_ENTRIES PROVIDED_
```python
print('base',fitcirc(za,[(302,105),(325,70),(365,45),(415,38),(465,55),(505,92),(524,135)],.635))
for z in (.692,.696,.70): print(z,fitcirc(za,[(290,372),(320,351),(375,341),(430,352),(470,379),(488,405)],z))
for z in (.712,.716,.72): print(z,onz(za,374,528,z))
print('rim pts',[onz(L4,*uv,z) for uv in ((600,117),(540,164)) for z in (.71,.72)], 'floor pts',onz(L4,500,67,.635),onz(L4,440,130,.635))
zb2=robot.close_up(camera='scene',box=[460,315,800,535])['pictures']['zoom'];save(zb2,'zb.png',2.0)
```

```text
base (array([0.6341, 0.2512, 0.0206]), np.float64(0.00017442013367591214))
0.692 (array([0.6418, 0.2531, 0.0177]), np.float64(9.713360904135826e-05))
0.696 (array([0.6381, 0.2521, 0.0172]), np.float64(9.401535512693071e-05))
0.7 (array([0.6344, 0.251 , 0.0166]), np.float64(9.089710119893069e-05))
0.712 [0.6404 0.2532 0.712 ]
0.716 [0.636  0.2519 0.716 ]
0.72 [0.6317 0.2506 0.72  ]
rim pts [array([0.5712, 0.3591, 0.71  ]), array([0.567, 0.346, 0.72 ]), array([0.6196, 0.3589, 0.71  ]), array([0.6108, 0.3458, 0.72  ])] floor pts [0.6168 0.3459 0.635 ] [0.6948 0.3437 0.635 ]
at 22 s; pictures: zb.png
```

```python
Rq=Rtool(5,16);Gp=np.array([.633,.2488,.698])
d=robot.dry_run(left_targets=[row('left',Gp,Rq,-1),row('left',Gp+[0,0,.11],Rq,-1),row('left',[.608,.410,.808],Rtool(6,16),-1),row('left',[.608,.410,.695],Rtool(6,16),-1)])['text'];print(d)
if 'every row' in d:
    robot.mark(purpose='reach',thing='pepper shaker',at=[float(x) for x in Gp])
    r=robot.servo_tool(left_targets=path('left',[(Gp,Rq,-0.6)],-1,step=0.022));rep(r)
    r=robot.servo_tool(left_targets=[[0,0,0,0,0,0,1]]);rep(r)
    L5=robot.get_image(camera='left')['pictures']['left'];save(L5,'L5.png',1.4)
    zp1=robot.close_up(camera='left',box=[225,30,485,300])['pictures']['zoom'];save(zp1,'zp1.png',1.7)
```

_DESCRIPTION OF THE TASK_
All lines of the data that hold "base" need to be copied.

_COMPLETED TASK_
print('base',fitcirc(za,[(302,105),(325,70),(365,45),(415,38),(465,55),(505,92),(524,135)],.635))
base (array([0.6341, 0.2512, 0.0206]), np.float64(0.00017442013367591214))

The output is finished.